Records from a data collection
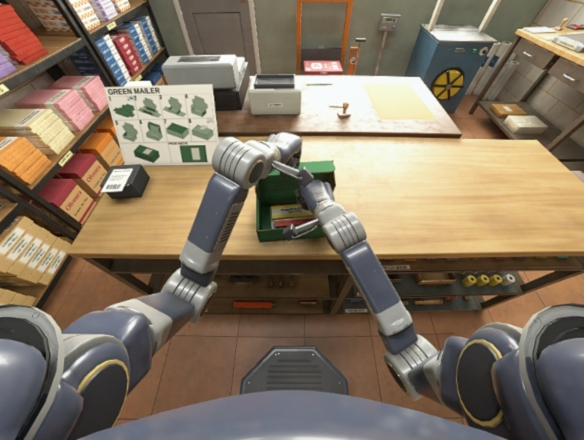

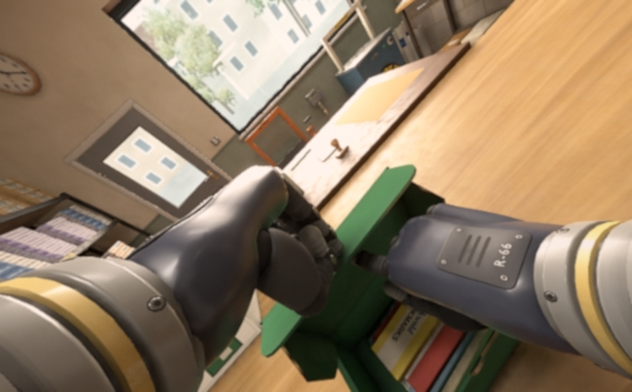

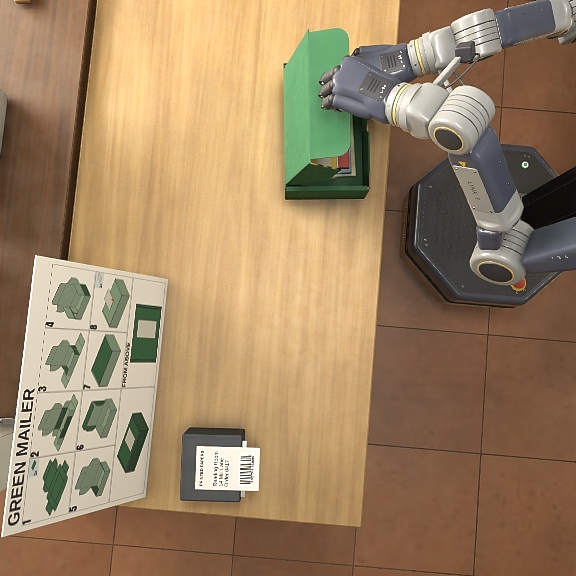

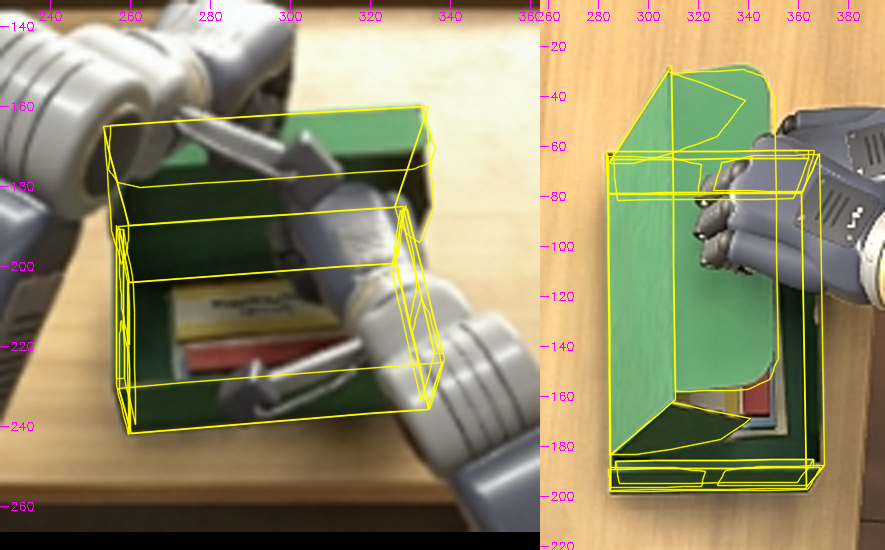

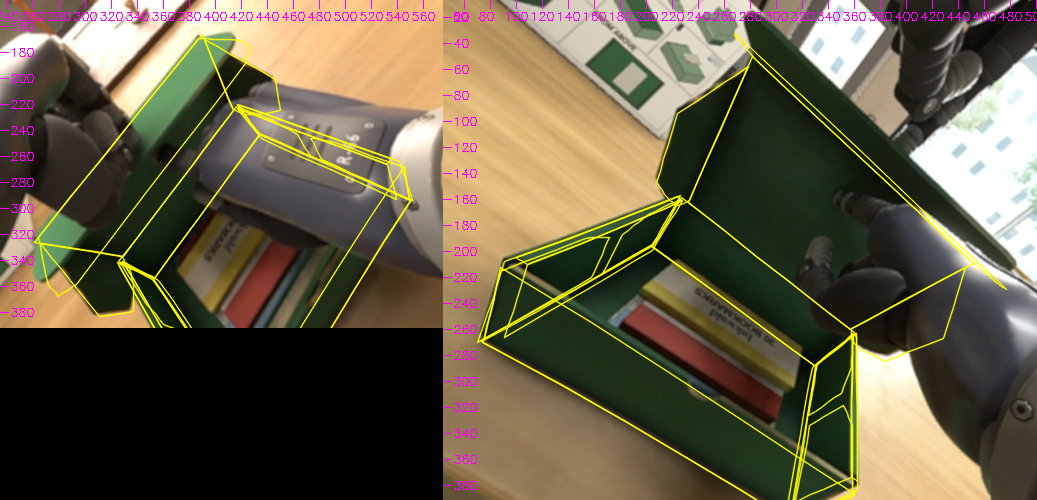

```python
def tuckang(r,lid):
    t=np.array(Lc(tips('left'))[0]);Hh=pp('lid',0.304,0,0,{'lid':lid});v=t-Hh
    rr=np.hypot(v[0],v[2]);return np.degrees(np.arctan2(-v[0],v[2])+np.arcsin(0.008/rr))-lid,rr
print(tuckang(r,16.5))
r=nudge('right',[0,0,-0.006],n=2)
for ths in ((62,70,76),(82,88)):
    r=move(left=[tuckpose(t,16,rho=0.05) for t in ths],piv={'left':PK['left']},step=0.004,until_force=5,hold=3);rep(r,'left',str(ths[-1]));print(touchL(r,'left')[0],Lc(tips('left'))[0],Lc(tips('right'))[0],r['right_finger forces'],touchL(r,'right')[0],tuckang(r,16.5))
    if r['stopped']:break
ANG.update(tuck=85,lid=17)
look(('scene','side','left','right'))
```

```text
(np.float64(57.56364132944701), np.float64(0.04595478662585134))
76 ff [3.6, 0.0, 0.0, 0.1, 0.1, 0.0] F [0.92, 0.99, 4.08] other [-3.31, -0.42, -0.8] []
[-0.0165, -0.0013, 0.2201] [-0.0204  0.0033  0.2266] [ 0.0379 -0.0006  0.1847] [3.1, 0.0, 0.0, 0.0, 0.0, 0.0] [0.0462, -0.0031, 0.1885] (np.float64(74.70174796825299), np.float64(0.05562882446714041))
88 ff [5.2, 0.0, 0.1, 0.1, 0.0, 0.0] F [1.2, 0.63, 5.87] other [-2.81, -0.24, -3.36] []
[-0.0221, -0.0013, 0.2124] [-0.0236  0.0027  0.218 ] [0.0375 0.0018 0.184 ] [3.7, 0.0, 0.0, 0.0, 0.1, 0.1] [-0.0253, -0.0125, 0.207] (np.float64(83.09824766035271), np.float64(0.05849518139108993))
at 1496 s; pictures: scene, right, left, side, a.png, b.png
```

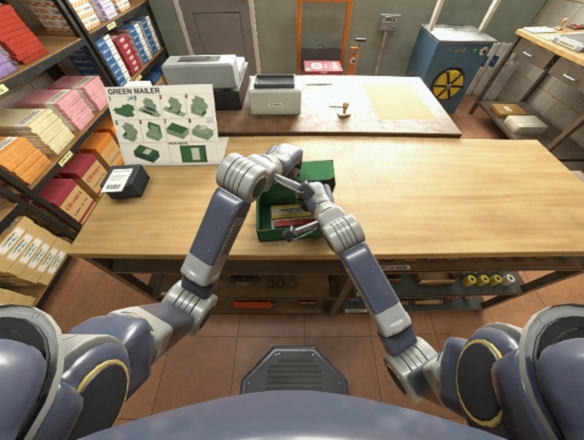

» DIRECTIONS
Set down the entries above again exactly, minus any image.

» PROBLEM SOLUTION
```python
def tuckang(r,lid):
    t=np.array(Lc(tips('left'))[0]);Hh=pp('lid',0.304,0,0,{'lid':lid});v=t-Hh
    rr=np.hypot(v[0],v[2]);return np.degrees(np.arctan2(-v[0],v[2])+np.arcsin(0.008/rr))-lid,rr
print(tuckang(r,16.5))
r=nudge('right',[0,0,-0.006],n=2)
for ths in ((62,70,76),(82,88)):
    r=move(left=[tuckpose(t,16,rho=0.05) for t in ths],piv={'left':PK['left']},step=0.004,until_force=5,hold=3);rep(r,'left',str(ths[-1]));print(touchL(r,'left')[0],Lc(tips('left'))[0],Lc(tips('right'))[0],r['right_finger forces'],touchL(r,'right')[0],tuckang(r,16.5))
    if r['stopped']:break
ANG.update(tuck=85,lid=17)
look(('scene','side','left','right'))
```

```text
(np.float64(57.56364132944701), np.float64(0.04595478662585134))
76 ff [3.6, 0.0, 0.0, 0.1, 0.1, 0.0] F [0.92, 0.99, 4.08] other [-3.31, -0.42, -0.8] []
[-0.0165, -0.0013, 0.2201] [-0.0204  0.0033  0.2266] [ 0.0379 -0.0006  0.1847] [3.1, 0.0, 0.0, 0.0, 0.0, 0.0] [0.0462, -0.0031, 0.1885] (np.float64(74.70174796825299), np.float64(0.05562882446714041))
88 ff [5.2, 0.0, 0.1, 0.1, 0.0, 0.0] F [1.2, 0.63, 5.87] other [-2.81, -0.24, -3.36] []
[-0.0221, -0.0013, 0.2124] [-0.0236  0.0027  0.218 ] [0.0375 0.0018 0.184 ] [3.7, 0.0, 0.0, 0.0, 0.1, 0.1] [-0.0253, -0.0125, 0.207] (np.float64(83.09824766035271), np.float64(0.05849518139108993))
at 1496 s; pictures: scene, right, left, side, a.png, b.png
```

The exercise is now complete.